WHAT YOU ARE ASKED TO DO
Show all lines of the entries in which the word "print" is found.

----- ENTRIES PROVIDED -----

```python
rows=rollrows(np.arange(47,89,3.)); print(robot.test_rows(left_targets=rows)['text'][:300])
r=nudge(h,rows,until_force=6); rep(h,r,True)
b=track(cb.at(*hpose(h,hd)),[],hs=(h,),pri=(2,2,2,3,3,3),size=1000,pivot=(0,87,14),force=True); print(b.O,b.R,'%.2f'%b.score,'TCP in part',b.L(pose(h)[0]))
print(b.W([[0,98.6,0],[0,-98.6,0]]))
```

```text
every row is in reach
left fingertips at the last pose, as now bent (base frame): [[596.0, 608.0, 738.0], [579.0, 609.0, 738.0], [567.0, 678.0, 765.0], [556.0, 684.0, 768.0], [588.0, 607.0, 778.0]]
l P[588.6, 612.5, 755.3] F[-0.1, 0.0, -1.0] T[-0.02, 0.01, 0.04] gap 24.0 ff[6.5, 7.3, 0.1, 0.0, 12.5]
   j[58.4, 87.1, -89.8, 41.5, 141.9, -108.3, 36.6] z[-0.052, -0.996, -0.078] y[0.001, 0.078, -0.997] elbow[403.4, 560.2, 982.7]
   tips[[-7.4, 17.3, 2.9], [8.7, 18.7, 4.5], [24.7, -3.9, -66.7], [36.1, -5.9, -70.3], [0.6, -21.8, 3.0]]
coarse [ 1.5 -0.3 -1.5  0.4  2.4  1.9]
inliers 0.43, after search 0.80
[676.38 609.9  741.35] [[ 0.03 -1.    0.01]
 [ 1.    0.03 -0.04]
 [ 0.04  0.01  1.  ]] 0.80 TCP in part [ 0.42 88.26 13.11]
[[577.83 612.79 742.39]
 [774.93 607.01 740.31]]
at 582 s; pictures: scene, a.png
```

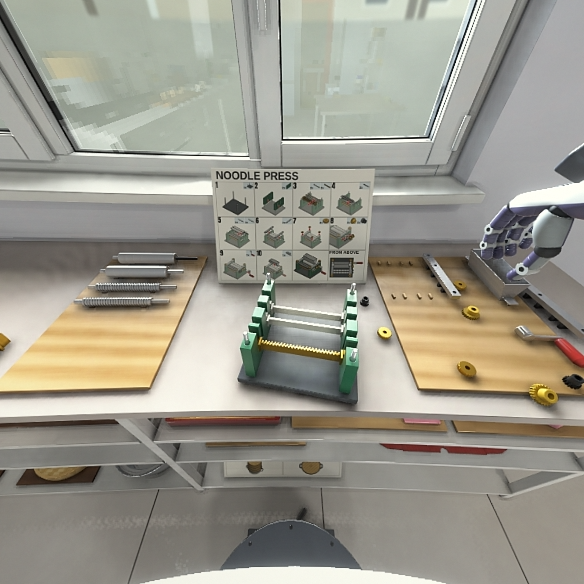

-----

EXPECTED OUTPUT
rows=rollrows(np.arange(47,89,3.)); print(robot.test_rows(left_targets=rows)['text'][:300])
b=track(cb.at(*hpose(h,hd)),[],hs=(h,),pri=(2,2,2,3,3,3),size=1000,pivot=(0,87,14),force=True); print(b.O,b.R,'%.2f'%b.score,'TCP in part',b.L(pose(h)[0]))
print(b.W([[0,98.6,0],[0,-98.6,0]]))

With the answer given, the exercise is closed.